萧容峥很清楚,萧奕洵如此雷厉风行地处理西平王的事,心中便早有了决断之数,今天把许恒和自己叫过来,不过是给自己和许恒一个面子,既然如此,倒不如就给萧奕洵一个顺水人情。而且萧容峥很清楚,萧奕洵自己也知道,萧城毅就算犯的事再大,他也只能追罚他一个人,而且还不能公开处决萧城毅,就算萧奕洵将天闹翻,也折腾不出什么。
萧容峥将大权交移给自己,萧奕洵也丝毫没有推让,直接就受下了,他淡淡笑道:“四皇叔是二皇叔的弟弟,确实应该避嫌。虽然奕洵是晚辈,但是对于二皇叔的所作所为也不得不有所行动,那么这件事情便由我接受处理了。”
萧容峥亦点头道:“好。”
萧城毅的事情交给萧奕洵去处理,但是江越、温子墨还有徐万庭的事情却不能就这么轻易了了。
萧奕洵冷冷扫了一眼案宗,眼皮也没有抬,便道:“徐万庭毒害父皇,证据确凿,应当凌迟处死,诛杀九族。

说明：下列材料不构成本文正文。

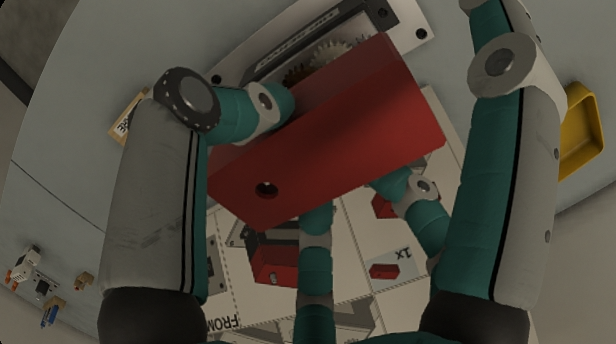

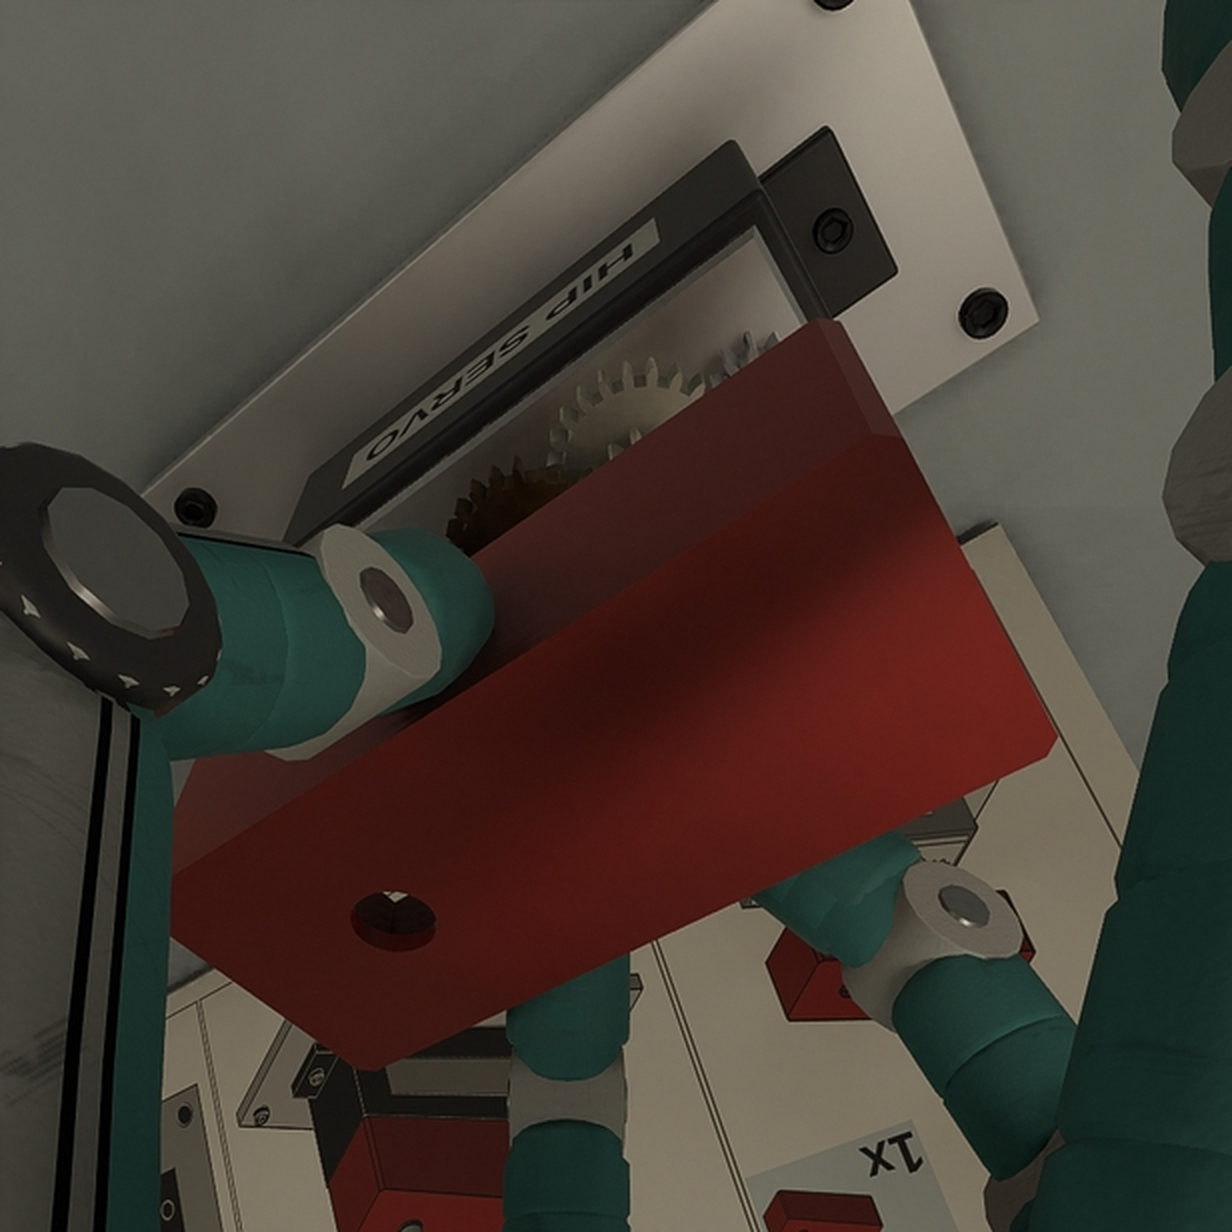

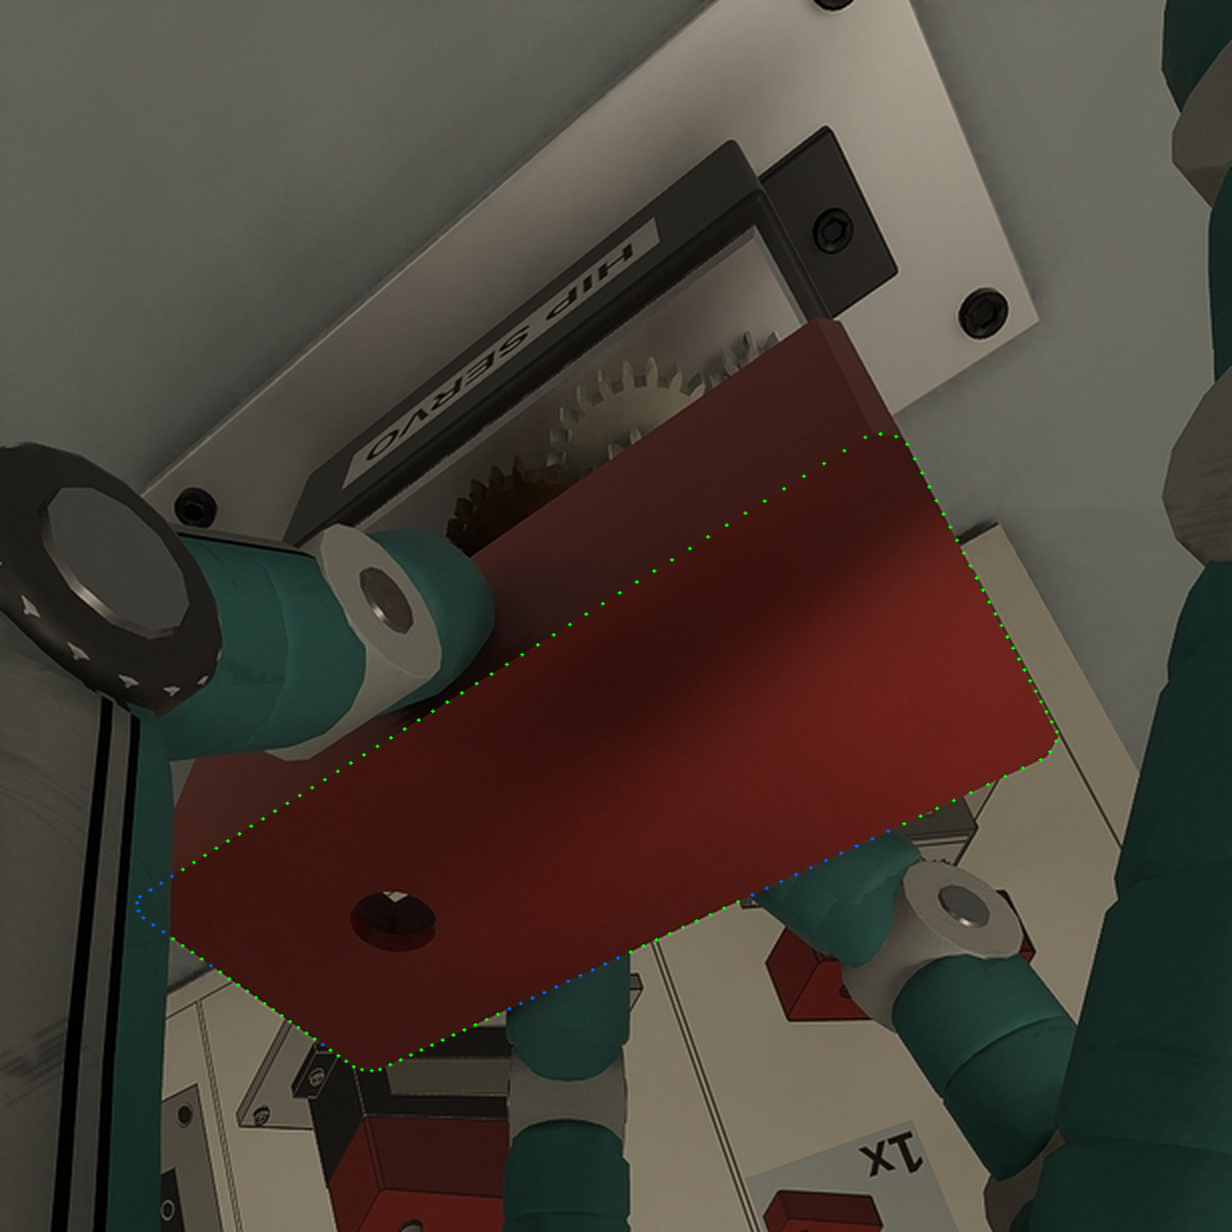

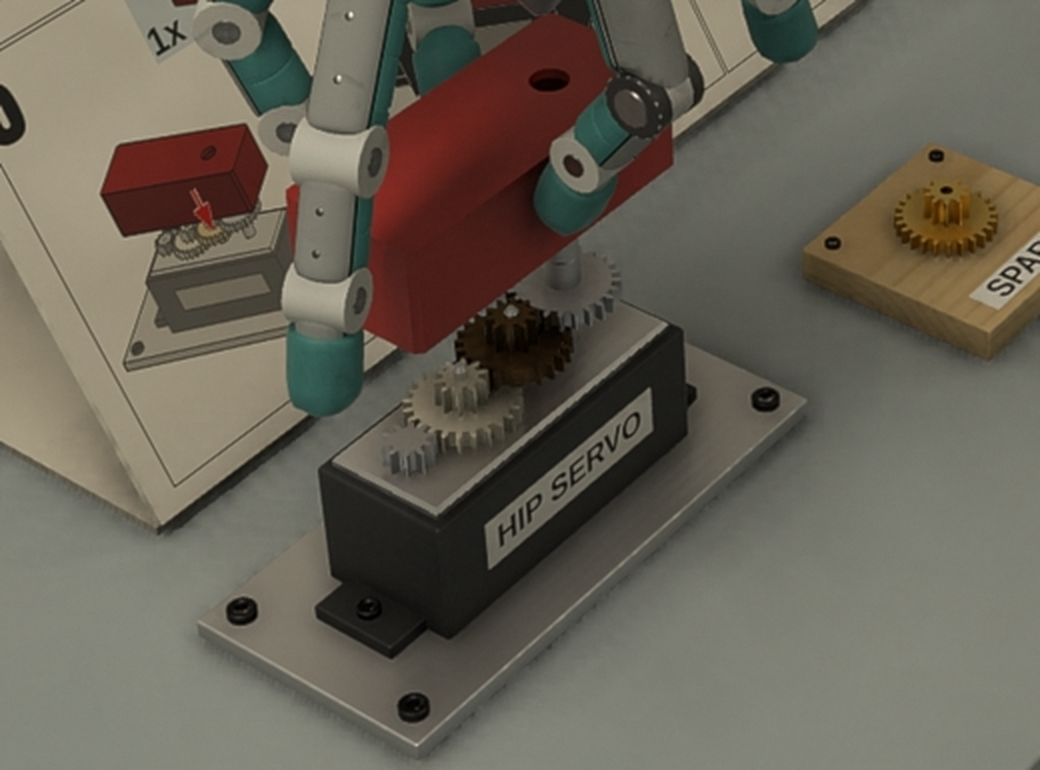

不过看在他指认了西平王的份上,我父皇大哥又以仁善治国,应该轻饶,就诛杀徐家满门,夷三族,本人五马分尸便好。至于温子墨……”提到了温子墨萧奕洵的神情不一样了,深邃的眼神充满杀意,他冷冷道:“温乾出生江湖,又是孤儿出生,族人一事只怕无从考证。但他所犯之罪罪大恶极,必须凌迟处死!而且,让户部着手搜捕温乾族人,一旦搜到,即刻捉拿处死!”
温子墨间接害死了秦婉词,这件事情他绝不可能不追究,即便是凌迟,也不能解他心中大恨。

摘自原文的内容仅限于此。